„So füttert man keinen Ehemann, du Nichtsnutz!“ schrie Mathilda Böhm, und im selben Moment prallte eine schwere, versilberte Suppenkelle von meinem Teller ab und traf mein Handgelenk mit voller Wucht.
Ich hob den Blick zur Küchenuhr. Halb zwei. Exakt neun Stunden blieben dieser Dame noch in meiner Wohnung.
Stellt euch die Szene vor: Wir sitzen beim Mittagessen. Eine solche Stille, dass man draußen an der Elbe sogar eine Möwe kreischen hört.
Drei Stunden hatte ich an diesem Borschtsch gekocht. Mit Knochen, langsam ausgezogen. Die Rote Bete hatte ich zuvor in Alufolie im Ofen gegart, damit sie diese satte, tiefe Farbe bekommt – ihr wisst schon, dieses dichte Rubinrot. In Dresden ist das Licht oft grau genug, also soll wenigstens auf meinem Herd etwas leuchten.
Und dann fliegt diese Kelle.

Alt, schwer, mit einem eingravierten „M“ am Griff – ein Erbstück irgendeiner urgroßmütterlichen Ahnin, das Mathilda Böhm schwenkt, als sei es ein Zepter.
Das Metall klirrte über das Parkett, und auf meiner Haut zeichnete sich sofort ein roter Streifen ab. Der erste absurde Gedanke in meinem Kopf war: Zum Glück war es kein Messer.

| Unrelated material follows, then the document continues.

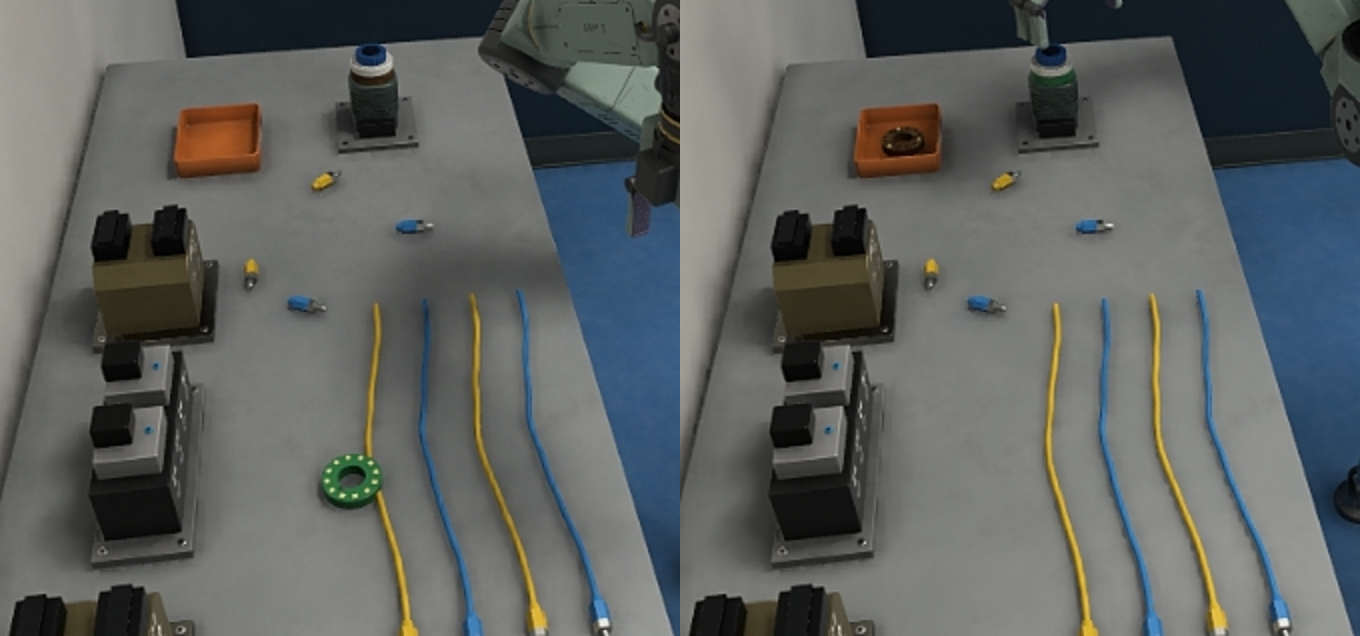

Sie saß mir gegenüber, die Nasenflügel bebend. Sie roch wie immer nach billigen Pfefferminzpastillen und nach diesem trockenen, staubigen Lagergeruch. Dreißig Jahre hatte sie als Leiterin eines Großmarkts gearbeitet – gewohnt, dass alle strammstehen, sobald sie den Raum betritt.
„Galina, sagst du nichts dazu?“ mischte sich Alexander Krüger ein. Mein Ehemann.
Er starrte in seinen Teller, als lägen zwischen Kohl und Brühe die Antworten auf sämtliche Fragen des Universums. Mit dem Finger wischte er über sein Smartphone, sein T‑Shirt spannte sich über dem Bauch. Angeblich „reinigt“ er das Display. Gründlicher als sein Gewissen.
„Mama hat es nicht so gemeint“, murmelte er, ohne aufzusehen.
„Sie sorgt sich nur. Aus Liebe. Weil ich so dünn bin.“
Ich musterte seine Jeans, deren Nähte gefährlich arbeiteten, dann meinen Arm. Der rote Abdruck wurde dunkler, fast violett. Es pochte im Handgelenk. Und in meinem Bauch breitete sich eine merkwürdige Ruhe aus – diese besondere Stille, die eintritt, wenn eine Entscheidung längst gefallen ist, auch wenn die Worte noch fehlen.
Mir war klar: Wenn ich das jetzt schlucke, fliegt morgen ein Topf. Und übermorgen erklärt man mir, in welche Richtung ich atmen darf. Nein. In meiner Wohnung soll höchstens Staub durch die Luft wirbeln.
Ich stand auf. Langsam. Der Stuhl schabte über das Parkett – ich hatte es vor fünf Jahren selbst abgeschliffen, nachdem ich dieses Studio mit dem Erbe meiner Tante gekauft hatte. Damals hatte Mathilda die Lippen geschürzt: „Warum unbedingt im Zentrum? Viel zu laut. Hättest du am Stadtrand gekauft, in meiner Nähe. Das wäre vernünftiger. Für Alexander auch praktischer.“
Vernünftiger für wen, dachte ich damals schon. Damit ich täglich zum Rapport erscheine?
Ich griff nach einer weißen Leinenserviette und tupfte mein Handgelenk ab, obwohl das Brennen bis zum Ellenbogen zog.
„Galina, wohin willst du?“ Ihre Stimme blieb laut, fordernd.
„Ich habe noch nicht zu Ende gesprochen. Die Suppe ist versalzen wie die Ostsee. Träumst du mit fast sechzig noch immer? Oder bist du einfach unfähig?“
Ich antwortete nicht. Mein Blick ruhte auf der Kelle am Boden, die dort lag und im matten Licht stumpf schimmerte.